CAUTION: Any of the following actions or cases can cause MIPs to be created or deleted after you have configured the cfd mip-rule command: ·      Enabling CFD (use the cfd enable command) ·      Creating or deleting the MEPs on a port ·      Changes occur to the VLAN attribute of a port ·      The rule specified in the cfd mip-rule command changes

 

Configuring CFD functions

Configuration prerequisites

Complete basic CFD settings.

Configuring CC on MEPs

After the CC function is configured, MEPs can send CCM frames to one another to check the connectivity between them.

You must configure CC before configuring other CFD functions.

Follow these steps to configure CC on a MEP:

To do...	Use the command...	Remarks
Enter system view	system-view	—
Configure the interval field value in the CCM messages sent by MEPs	cfd cc interval interval-value service-instance instance-id	Optional By default, the interval field value is 4.
Enter Ethernet interface view	interface interface-type interface-number	—
Enable CCM sending on a MEP	cfd cc service-instance instance-id mep mep-id enable	Required Disabled by default.

 

CAUTION: On different devices, the MEPs belonging to the same MD and MA should be configured with the same CCM transmission interval.

 

The relationship between the interval field value in the CCM messages, the interval between CCM messages and the timeout time of the remote MEP is illustrated in Table 1.

Table 1 Relationship of the interval field value, the interval between CCM messages, and the timeout time of the remote MEP

The interval field value	The interval between CCM messages	The timeout time of the remote MEP
4	1 second	3.5 seconds
5	10 second	35 seconds
6	60 seconds	210 seconds
7	600 seconds	2100 seconds

 

Configuring LB on MEPs

The LB function can verify the link state between the local MEP and the remote MEP or MIP.

Follow these steps to configure LB on a MEP:

To do...	Use the command...	Remarks
Enter system view	system-view	—
Enable LB	cfd loopback service-instance instance-id mep mep-id { target-mep target-mep-id | target-mac mac-address } [ number number ]	Required Disabled by default.

 

Configuring LT on MEPs

LT can trace the path between the source and target MEPs, and can also locate link faults by sending LT messages automatically. The two functions are implemented in the following way:

·          To implement the first function, the source MEP first sends LTM messages to the target MEP. Based on the LTR messages in response to the LTM messages, the path between the two MEPs can be identified.

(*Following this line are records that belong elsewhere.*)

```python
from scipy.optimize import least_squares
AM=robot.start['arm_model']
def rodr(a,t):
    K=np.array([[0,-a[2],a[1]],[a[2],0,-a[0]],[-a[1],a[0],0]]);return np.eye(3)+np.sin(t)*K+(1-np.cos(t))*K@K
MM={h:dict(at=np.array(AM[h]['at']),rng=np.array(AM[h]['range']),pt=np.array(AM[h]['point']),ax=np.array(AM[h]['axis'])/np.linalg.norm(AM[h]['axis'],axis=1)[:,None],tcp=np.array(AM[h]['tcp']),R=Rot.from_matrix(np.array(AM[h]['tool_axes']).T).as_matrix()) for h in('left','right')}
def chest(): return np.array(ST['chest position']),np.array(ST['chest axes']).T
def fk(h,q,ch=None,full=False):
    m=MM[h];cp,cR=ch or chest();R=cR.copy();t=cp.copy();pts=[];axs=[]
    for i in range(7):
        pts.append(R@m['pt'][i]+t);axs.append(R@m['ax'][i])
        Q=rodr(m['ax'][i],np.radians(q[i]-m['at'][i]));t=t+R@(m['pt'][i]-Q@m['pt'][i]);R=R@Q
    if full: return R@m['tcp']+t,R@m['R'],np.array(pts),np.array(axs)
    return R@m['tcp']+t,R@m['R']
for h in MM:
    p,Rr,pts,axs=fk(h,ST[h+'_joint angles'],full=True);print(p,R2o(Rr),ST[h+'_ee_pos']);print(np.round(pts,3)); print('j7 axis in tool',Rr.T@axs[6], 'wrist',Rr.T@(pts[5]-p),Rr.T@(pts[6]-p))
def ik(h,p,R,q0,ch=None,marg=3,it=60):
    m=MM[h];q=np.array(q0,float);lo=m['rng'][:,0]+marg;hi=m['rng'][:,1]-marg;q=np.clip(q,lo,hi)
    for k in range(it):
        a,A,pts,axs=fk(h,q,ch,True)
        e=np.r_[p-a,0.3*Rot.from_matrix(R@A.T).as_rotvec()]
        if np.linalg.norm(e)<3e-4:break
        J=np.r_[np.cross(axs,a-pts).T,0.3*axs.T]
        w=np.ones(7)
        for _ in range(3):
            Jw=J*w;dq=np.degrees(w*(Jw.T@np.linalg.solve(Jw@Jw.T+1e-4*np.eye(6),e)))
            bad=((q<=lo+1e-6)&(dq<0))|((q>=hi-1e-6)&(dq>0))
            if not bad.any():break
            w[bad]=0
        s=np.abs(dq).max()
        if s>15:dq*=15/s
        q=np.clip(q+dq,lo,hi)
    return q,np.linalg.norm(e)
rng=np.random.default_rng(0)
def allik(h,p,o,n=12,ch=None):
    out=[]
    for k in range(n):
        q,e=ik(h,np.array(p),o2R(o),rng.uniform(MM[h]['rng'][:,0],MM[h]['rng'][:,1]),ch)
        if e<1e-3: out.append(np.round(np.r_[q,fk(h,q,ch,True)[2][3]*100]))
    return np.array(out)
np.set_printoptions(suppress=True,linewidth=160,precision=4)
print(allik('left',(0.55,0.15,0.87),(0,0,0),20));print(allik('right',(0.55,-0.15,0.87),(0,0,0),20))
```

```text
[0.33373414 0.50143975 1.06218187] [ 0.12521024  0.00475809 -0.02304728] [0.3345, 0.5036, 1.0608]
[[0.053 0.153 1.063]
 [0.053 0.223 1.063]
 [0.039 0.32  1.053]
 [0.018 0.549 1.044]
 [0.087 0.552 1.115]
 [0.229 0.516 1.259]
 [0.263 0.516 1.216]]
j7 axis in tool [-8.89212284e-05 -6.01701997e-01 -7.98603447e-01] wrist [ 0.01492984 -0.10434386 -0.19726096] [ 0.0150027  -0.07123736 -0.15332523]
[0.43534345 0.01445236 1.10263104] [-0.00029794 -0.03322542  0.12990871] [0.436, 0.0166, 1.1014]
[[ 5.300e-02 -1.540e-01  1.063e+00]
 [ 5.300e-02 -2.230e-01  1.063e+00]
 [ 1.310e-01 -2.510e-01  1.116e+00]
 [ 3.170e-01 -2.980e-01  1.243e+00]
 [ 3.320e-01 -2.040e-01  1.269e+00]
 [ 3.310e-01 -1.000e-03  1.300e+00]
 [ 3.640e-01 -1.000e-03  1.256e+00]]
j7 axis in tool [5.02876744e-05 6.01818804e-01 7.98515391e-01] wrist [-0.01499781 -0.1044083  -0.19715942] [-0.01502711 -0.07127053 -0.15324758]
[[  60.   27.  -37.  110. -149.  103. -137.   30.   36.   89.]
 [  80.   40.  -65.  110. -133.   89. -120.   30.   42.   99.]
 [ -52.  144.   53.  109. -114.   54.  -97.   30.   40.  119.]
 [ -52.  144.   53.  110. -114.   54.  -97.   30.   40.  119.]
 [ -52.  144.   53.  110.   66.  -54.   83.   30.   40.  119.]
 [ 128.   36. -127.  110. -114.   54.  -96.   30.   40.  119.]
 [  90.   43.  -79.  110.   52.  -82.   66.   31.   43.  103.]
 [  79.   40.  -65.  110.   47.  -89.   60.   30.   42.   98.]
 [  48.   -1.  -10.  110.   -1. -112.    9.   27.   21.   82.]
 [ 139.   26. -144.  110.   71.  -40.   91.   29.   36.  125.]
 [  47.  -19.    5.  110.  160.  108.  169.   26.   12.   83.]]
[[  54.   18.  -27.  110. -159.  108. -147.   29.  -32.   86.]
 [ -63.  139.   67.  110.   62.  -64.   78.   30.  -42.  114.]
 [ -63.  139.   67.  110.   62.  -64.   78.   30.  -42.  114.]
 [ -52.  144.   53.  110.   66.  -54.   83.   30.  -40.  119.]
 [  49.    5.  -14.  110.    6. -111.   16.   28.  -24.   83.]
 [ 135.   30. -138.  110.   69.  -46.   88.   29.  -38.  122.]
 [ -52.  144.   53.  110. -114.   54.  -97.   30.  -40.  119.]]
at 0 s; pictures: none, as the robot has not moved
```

·          In the latter case, after LT messages automatic sending is enabled, if the source MEP fails to receive the CCM frames from the target MEP within 3.5 times the transmission interval, the link between the two is considered faulty and LTM frames (with the target MEP as the destination and the TTL field in the LTM frames set to the maximum value 255) will be sent out. Based on the LTRs that the MIPs return, the fault source can be located.

Follow these steps to configure LT on MEPs:

To do...	Use the command...	Remarks
Enter system view	system-view	—
Find the path between a source MEP and a target MEP	cfd linktrace service-instance instance-id mep mep-id { target-mep target-mep-id | target-mac mac-address } [ ttl ttl-value ] [ hw-only ]	Required
Enable LT messages automatic sending	cfd linktrace auto-detection [ size size-value ]	Required Disabled by default.

 

Configuring AIS

The AIS function suppresses the number of error alarms reported by MEPs.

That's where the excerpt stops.